Supreme CourtOn 15-16 July the Supreme Court heard the case of United States of America v Nolan regarding the respondent’s redundancy following the closure of her US military base, RSA Hythe.


The respondent is a British national who had been made redundant from her position as a civilian employee at an American military base in the UK after a decision was taken to close the facility. She brought proceedings in our employment tribunal under the Trade Union and Labour Relations Act 1992, s 189, claiming that her employer had failed to comply with the obligations to consult contained in s 188 of the Act. S 188 of the Act imposes an obligation on an employer to consult with appropriate representatives of the employees when proposing to dismiss 20 or more of them as redundant at one establishment.

Employment tribunal and Employment Appeal Tribunal

The tribunal upheld the respondent’s claim that her employer had acted in breach of s 188 and issued a 30 day protective award. It found that the respondent was an employee representative, and following the decision in UK Coal Mining Ltd v National Union of Mineworkers UKEAT 0397/06/2709, the consultation had been inadequate because it had not commenced prior to the closure decision and had not covered the reasons for the closure. It further stated that it had not been unrealistic to have expected the employer to have consulted about the closure of the facility. The employer appealed to the EAT but it dismissed their submission that the obligation imposed under s 188 should be read as excluding any obligations by an employer which was a sovereign state to consult about a decision made jure imperii, even if collected redundancies were the necessary consequence of the decision. It clarified that once the US had waived sovereign immunity from suit and submitted to the jurisdiction of the ET there was no warrant for giving special construction to s 188.

Court of Appeal

The employer appealed again to the Court of Appeal and it made references to the CJEU which in turn raised a question of its own motion whether a dismissal of this kind fell within the scope of Council Directive 98/59. It stated that by the virtue of the wording in art 1(2)(b) of the Directive, it did not apply to workers employed by public administrative bodies or by establishments governed by the public law. It further stated that the court had already held activities which, like national defence, fell within the exercise of public powers were in principle excluded from classification as economic activity. The CJEU therefore did not believe it was necessary to take into account specifically that in the instant case the military base belonged to a non-Member State as it was already clear the dismissal of staff at the military base did not fall within the scope of the Directive.

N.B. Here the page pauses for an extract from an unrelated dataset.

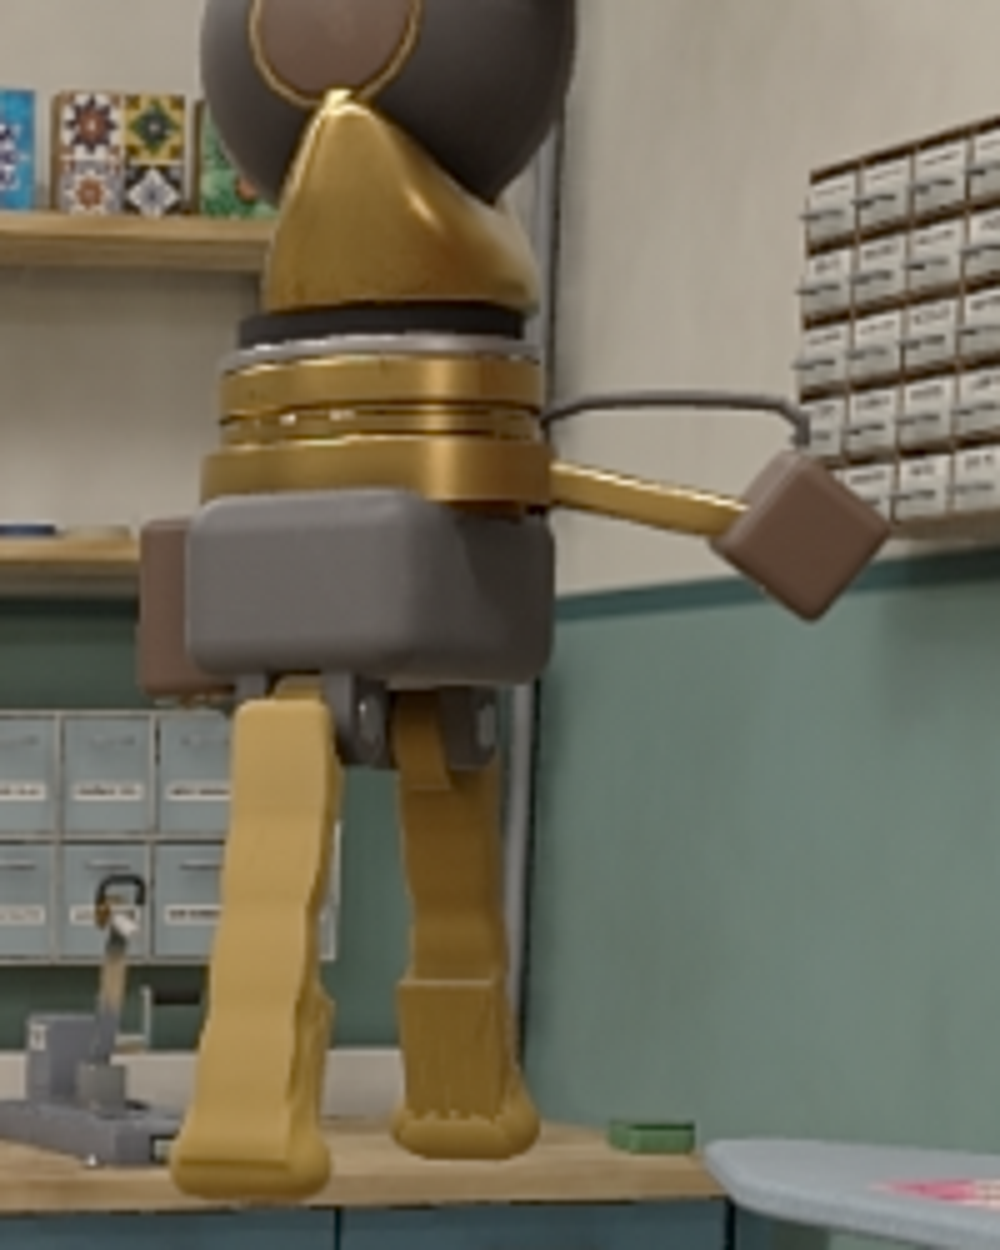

Upon receiving the CJEU’s directions the employer contended that the collective redundancy provisions in the 1992 Act should be construed in the same way as Directive 98/59. The Court of Appeal held that, in transposing the Directive into domestic legislation, the draftsman had made what had to have been a deliberate choice not to reproduce the terms in the general exclusion contained in the Directive for public administrative body (PAB) workers. Instead, an exclusion had been made for ‘Crown employment’. It stated that there was no warrant for assuming that he had intended, but incompetently failed, to provide for an exclusion that had precisely corresponded with that contained in the Directive. It had made perfectly good sense for Parliament to have settled for exclusion which had used common law concepts and would be comparatively easy to apply domestically, while recognising that it might be narrower in its effect than the exclusion provided for in the Directive. It therefore held that the CJEU decision had not meant the instant appeal should be allowed. Instead it believed a further hearing was required to determine the issue that had originally led to the reference to the CJEU, regarding at what point the employer’s obligation to consult about collective redundancies under the Directive arose.

Appeal to the Supreme Court

The Supreme Court must now decide whether, given that the CJEU had ruled that the Collective Redundancies Directive had no application to the closure of US military bases, the Court of Appeal was right to find that the UK statute went further, such that the obligations imposed by the 1992 Act, s 188, applied to the closure of the military base.